Era sexta-feira, o último dia de aulas da semana e o último minuto da aula preferida de Luzia, História. Ela absorvia cada minuto de cada aula como uma dependente. A professora Julieta sabia o que fazia, como envolver e transportar, os seus alunos, a cada época.

Luzia saiu ao toque da campainha e atravessou o corredor enorme, onde portas e janelas de um liceu centenário se misturavam com bancos e armários já dominados pelo mofo, tão característico da região.

Lembrou-se, de repente, que se tinha esquecido do seu MP3 no cacifo e não poderia passar sem ele no fim de semana.

Voltou atrás, para o ir buscar, mas um suspiro e um derrubar de algo ao chão captou os seus ouvidos. Olhou de soslaio e... Não podia ser! A porta entreaberta da sala, onde tinha tido a última aula, denunciava algo muito errado. Aquela professora não! Aquele professor... mil vezes não!

Correu, então, sem nunca parar nem olhar para trás. Aquilo que tinha acabado de ver, tinha mexido consigo de uma forma assustadora!

Na saída, esbarrou com o porteiro que a tentou deter, mas nunca parou. Também a Francisca, que conversava com o António na esquina do Palácio da Conceição, ainda a chamou, mas nem arriscou olhar.

Avançou pelas ruas empedradas, de uma calçada negra, velha e polida, como louca. Atravessou o parque junto à Pousada da Juventude e entrou no Jardim António Borges, quase a sufocar, deixando envolver-se pelo ambiente.

Duas crianças, uma pelos seus quatro anos e outra menor, davam o balanço com as pernas, no balancé do lado direito, logo à entrada do portão sul. As mães, deduziu, entretinham-se vigilantes numa conversa animada. Ao seu lado, duas lancheiras deixavam antever que ali lanchariam. Mais à frente, na esplanada do pequeno bar, aberto apenas sazonalmente, três senhoras, na casa dos trinta anos, comiam o famoso bolo de chocolate ali servido. Do lado esquerdo do bar, quase encostado ao muro paralelo à Escola da Vitória, um senhor lia um livro, descansado numa rede. Por aqui e ali, casaizinhos, da sua idade e outros mais novos, se entregavam a prazeres (pouco) permitidos em público. Os riachos do jardim estavam tranquilos e apenas se ouvia o coaxar das rãs, medrosamente escondidas, entre as pedras cheias de musgo e lodo, a fazer concorrência ao chilrear da passarada.

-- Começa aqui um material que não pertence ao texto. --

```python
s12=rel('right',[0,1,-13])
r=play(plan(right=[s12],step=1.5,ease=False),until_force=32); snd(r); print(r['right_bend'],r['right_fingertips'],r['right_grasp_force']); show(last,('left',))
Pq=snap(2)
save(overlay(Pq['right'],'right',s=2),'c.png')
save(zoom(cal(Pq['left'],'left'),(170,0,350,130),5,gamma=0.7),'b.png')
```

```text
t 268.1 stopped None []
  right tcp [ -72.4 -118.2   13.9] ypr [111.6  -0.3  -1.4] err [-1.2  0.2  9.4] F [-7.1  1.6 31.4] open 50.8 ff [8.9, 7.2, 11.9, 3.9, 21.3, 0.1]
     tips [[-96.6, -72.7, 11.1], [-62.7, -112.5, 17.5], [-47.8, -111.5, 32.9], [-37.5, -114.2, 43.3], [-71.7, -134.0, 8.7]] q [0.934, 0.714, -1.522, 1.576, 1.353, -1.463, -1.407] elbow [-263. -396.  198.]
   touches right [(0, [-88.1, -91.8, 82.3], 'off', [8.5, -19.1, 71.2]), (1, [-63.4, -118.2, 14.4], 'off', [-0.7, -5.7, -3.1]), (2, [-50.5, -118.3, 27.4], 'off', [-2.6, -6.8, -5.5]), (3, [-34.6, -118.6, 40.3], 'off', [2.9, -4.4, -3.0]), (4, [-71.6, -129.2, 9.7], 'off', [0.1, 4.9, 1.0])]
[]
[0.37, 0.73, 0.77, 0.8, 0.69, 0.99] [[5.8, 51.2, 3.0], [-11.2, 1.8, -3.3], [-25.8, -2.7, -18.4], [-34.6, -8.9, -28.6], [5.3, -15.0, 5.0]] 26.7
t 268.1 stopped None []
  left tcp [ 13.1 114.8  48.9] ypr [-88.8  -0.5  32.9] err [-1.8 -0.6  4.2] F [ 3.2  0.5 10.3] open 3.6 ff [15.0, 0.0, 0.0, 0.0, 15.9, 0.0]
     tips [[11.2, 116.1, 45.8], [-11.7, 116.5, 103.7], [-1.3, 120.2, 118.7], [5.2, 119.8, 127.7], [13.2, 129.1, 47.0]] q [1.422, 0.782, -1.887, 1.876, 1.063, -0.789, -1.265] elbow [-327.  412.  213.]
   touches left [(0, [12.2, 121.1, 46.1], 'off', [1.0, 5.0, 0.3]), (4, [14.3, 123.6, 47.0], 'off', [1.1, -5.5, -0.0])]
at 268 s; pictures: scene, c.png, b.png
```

Assim que avistou o seu sítio preferido, aliviou o seu coração. Aquela árvore era um dos seus "cantos de tranquilidade". Recostou-se, ofegante, nas suas raízes, tentando serenar a respiração e conseguiu, finalmente, beber um pouco de água que trazia na mochila.
Levou a garrafa à boca e bebeu sem respirar, quase se engasgando!

Aquela imagem não saía da sua cabeça! Eram braços, pernas, cabelos... tudo embrulhado num só pacote. Como iria encarar aqueles dois professores na segunda-feira?

Procurou afastar pensamentos perturbadores e fechar os olhos, inspirando e expirando e, talvez, meditando um pouco.

Uma risada longe fê-la abrir os olhos e por momentos sentiu-os nublados. Localizou o riso e surpreendeu-se com um grupo de rapazes, borbulhentos e desajeitados, que se organizavam para pousar para uma fotografia. Tentou contar quantos eram. Seriam, talvez, uns sete mais aquele que capturava a cena de costas para si. Seriam talvez oito rapazes.

Voltou a fechar os olhos, serenar mais um pouco e quase adormeceu.

Momentos depois, sentiu umas leves gotas refrescarem o meu rosto. Abriu de imediato os olhos, pensando que começara a chover. O que não a surpreendia, pois, fazer sol e chover minutos depois era bem característico dos Açores.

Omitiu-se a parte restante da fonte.